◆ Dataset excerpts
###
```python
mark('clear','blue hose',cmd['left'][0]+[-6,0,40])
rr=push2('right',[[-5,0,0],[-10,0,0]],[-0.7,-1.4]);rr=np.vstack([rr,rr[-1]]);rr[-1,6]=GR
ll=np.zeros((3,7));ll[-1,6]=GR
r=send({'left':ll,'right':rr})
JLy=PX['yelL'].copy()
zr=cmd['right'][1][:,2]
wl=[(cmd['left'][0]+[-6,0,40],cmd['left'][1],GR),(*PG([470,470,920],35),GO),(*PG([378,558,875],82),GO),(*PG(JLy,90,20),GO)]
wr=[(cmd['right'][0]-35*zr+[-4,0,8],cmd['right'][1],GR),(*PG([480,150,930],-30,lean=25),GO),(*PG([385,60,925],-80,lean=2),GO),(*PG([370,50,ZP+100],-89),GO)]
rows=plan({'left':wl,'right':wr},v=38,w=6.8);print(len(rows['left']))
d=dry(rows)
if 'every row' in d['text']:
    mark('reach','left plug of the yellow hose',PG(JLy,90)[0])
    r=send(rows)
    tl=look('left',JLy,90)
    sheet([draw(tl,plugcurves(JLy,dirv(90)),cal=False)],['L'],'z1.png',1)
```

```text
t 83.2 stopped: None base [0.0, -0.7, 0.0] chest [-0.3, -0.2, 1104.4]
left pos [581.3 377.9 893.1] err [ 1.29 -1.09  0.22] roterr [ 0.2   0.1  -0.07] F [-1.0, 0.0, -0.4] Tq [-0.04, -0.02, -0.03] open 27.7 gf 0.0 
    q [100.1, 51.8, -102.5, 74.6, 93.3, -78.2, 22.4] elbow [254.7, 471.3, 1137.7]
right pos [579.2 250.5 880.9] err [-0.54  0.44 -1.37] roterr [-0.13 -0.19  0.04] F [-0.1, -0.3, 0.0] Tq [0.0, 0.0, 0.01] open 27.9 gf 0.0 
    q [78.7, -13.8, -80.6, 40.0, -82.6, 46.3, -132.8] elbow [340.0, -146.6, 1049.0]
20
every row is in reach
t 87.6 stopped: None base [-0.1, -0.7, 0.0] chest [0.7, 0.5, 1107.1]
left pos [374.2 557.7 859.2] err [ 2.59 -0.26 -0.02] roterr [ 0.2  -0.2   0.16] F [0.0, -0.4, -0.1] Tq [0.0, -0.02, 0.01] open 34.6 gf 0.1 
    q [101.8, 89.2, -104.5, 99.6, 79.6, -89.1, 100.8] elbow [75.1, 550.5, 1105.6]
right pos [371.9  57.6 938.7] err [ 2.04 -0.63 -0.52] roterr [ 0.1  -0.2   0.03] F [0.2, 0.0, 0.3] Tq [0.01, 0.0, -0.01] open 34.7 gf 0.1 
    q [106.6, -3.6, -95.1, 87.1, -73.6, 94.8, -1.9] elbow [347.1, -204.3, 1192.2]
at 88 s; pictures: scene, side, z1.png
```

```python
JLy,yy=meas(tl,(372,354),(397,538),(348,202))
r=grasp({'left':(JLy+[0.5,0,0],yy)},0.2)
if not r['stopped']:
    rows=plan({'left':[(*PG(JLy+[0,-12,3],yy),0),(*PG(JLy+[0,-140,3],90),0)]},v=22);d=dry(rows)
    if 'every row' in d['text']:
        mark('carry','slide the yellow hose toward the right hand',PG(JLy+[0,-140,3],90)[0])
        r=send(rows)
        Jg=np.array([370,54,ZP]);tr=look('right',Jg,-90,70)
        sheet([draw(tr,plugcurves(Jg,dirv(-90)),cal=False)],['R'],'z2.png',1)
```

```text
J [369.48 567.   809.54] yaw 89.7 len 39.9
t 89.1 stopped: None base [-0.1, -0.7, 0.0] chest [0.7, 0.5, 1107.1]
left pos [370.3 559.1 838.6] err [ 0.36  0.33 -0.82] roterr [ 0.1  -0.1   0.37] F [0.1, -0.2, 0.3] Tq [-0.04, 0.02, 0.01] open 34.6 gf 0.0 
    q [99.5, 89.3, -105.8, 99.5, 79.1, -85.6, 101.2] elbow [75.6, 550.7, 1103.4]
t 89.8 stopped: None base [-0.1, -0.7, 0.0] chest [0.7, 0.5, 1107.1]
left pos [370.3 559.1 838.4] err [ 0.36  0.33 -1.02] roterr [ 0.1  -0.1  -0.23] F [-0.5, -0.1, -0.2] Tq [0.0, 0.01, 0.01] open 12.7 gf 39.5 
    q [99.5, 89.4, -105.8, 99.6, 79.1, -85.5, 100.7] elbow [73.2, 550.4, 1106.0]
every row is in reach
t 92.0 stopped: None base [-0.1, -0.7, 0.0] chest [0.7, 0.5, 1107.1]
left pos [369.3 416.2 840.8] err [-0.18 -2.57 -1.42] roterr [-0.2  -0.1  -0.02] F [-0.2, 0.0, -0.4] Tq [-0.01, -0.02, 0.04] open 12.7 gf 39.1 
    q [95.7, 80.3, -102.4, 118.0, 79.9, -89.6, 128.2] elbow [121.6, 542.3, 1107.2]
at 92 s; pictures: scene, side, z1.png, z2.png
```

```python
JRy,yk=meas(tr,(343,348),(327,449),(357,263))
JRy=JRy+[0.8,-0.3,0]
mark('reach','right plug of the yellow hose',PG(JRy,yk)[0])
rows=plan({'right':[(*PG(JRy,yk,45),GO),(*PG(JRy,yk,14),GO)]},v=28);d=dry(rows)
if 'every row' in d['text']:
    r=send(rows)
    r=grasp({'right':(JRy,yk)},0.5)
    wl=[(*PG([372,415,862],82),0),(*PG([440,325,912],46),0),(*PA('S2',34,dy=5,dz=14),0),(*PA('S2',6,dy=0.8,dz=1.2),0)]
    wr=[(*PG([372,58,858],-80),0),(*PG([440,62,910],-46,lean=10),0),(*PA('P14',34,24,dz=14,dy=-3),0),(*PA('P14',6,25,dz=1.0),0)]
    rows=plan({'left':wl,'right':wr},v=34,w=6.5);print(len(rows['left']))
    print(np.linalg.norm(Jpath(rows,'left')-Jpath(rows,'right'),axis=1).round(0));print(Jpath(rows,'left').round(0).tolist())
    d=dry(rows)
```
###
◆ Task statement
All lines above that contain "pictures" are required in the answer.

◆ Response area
at 88 s; pictures: scene, side, z1.png
at 92 s; pictures: scene, side, z1.png, z2.png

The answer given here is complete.